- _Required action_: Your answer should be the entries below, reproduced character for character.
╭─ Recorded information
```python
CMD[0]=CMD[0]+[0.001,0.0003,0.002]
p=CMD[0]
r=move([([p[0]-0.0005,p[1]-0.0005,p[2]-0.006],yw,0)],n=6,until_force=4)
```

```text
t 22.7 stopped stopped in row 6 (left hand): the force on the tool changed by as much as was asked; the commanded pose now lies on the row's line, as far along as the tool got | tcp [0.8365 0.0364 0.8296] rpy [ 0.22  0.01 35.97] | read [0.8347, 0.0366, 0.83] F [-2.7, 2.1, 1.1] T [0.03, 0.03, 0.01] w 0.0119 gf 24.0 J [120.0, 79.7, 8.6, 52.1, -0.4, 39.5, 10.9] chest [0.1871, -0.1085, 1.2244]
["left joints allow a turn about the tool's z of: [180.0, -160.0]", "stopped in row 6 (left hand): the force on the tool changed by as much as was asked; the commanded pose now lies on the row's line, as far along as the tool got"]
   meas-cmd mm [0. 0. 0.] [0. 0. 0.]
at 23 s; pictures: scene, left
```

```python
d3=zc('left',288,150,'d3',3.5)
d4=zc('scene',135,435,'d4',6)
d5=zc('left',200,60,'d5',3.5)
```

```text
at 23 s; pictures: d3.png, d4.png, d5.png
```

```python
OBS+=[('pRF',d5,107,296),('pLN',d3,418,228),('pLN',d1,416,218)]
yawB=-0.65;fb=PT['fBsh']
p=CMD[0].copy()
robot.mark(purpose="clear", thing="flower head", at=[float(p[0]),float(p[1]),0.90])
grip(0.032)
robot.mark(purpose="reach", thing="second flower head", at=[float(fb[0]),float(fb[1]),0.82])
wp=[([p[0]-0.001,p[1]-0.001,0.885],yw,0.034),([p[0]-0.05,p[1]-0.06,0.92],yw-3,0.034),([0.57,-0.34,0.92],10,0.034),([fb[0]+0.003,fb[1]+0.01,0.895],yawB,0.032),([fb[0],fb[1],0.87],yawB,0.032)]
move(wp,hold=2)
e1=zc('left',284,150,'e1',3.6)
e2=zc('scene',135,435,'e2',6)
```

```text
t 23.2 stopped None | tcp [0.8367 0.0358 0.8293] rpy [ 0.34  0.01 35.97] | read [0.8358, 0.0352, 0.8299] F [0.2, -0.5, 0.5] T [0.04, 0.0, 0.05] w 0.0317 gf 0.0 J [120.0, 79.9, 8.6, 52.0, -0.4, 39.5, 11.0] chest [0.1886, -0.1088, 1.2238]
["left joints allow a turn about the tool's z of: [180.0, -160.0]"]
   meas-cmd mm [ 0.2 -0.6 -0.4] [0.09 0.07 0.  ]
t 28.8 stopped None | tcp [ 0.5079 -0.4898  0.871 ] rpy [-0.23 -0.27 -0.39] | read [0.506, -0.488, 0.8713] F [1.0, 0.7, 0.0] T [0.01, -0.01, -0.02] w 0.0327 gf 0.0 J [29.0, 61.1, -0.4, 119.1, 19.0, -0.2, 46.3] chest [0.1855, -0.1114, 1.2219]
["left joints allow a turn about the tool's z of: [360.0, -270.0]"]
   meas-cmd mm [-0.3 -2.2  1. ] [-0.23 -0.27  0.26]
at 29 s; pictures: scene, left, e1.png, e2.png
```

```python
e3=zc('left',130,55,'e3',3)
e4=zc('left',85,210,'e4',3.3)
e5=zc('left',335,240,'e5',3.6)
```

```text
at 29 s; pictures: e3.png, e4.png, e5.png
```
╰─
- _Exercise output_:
```python
CMD[0]=CMD[0]+[0.001,0.0003,0.002]
p=CMD[0]
r=move([([p[0]-0.0005,p[1]-0.0005,p[2]-0.006],yw,0)],n=6,until_force=4)
```

```text
t 22.7 stopped stopped in row 6 (left hand): the force on the tool changed by as much as was asked; the commanded pose now lies on the row's line, as far along as the tool got | tcp [0.8365 0.0364 0.8296] rpy [ 0.22  0.01 35.97] | read [0.8347, 0.0366, 0.83] F [-2.7, 2.1, 1.1] T [0.03, 0.03, 0.01] w 0.0119 gf 24.0 J [120.0, 79.7, 8.6, 52.1, -0.4, 39.5, 10.9] chest [0.1871, -0.1085, 1.2244]
["left joints allow a turn about the tool's z of: [180.0, -160.0]", "stopped in row 6 (left hand): the force on the tool changed by as much as was asked; the commanded pose now lies on the row's line, as far along as the tool got"]
   meas-cmd mm [0. 0. 0.] [0. 0. 0.]
at 23 s; pictures: scene, left
```

```python
d3=zc('left',288,150,'d3',3.5)
d4=zc('scene',135,435,'d4',6)
d5=zc('left',200,60,'d5',3.5)
```

```text
at 23 s; pictures: d3.png, d4.png, d5.png
```

```python
OBS+=[('pRF',d5,107,296),('pLN',d3,418,228),('pLN',d1,416,218)]
yawB=-0.65;fb=PT['fBsh']
p=CMD[0].copy()
robot.mark(purpose="clear", thing="flower head", at=[float(p[0]),float(p[1]),0.90])
grip(0.032)
robot.mark(purpose="reach", thing="second flower head", at=[float(fb[0]),float(fb[1]),0.82])
wp=[([p[0]-0.001,p[1]-0.001,0.885],yw,0.034),([p[0]-0.05,p[1]-0.06,0.92],yw-3,0.034),([0.57,-0.34,0.92],10,0.034),([fb[0]+0.003,fb[1]+0.01,0.895],yawB,0.032),([fb[0],fb[1],0.87],yawB,0.032)]
move(wp,hold=2)
e1=zc('left',284,150,'e1',3.6)
e2=zc('scene',135,435,'e2',6)
```

```text
t 23.2 stopped None | tcp [0.8367 0.0358 0.8293] rpy [ 0.34  0.01 35.97] | read [0.8358, 0.0352, 0.8299] F [0.2, -0.5, 0.5] T [0.04, 0.0, 0.05] w 0.0317 gf 0.0 J [120.0, 79.9, 8.6, 52.0, -0.4, 39.5, 11.0] chest [0.1886, -0.1088, 1.2238]
["left joints allow a turn about the tool's z of: [180.0, -160.0]"]
   meas-cmd mm [ 0.2 -0.6 -0.4] [0.09 0.07 0.  ]
t 28.8 stopped None | tcp [ 0.5079 -0.4898  0.871 ] rpy [-0.23 -0.27 -0.39] | read [0.506, -0.488, 0.8713] F [1.0, 0.7, 0.0] T [0.01, -0.01, -0.02] w 0.0327 gf 0.0 J [29.0, 61.1, -0.4, 119.1, 19.0, -0.2, 46.3] chest [0.1855, -0.1114, 1.2219]
["left joints allow a turn about the tool's z of: [360.0, -270.0]"]
   meas-cmd mm [-0.3 -2.2  1. ] [-0.23 -0.27  0.26]
at 29 s; pictures: scene, left, e1.png, e2.png
```

```python
e3=zc('left',130,55,'e3',3)
e4=zc('left',85,210,'e4',3.3)
e5=zc('left',335,240,'e5',3.6)
```

```text
at 29 s; pictures: e3.png, e4.png, e5.png
```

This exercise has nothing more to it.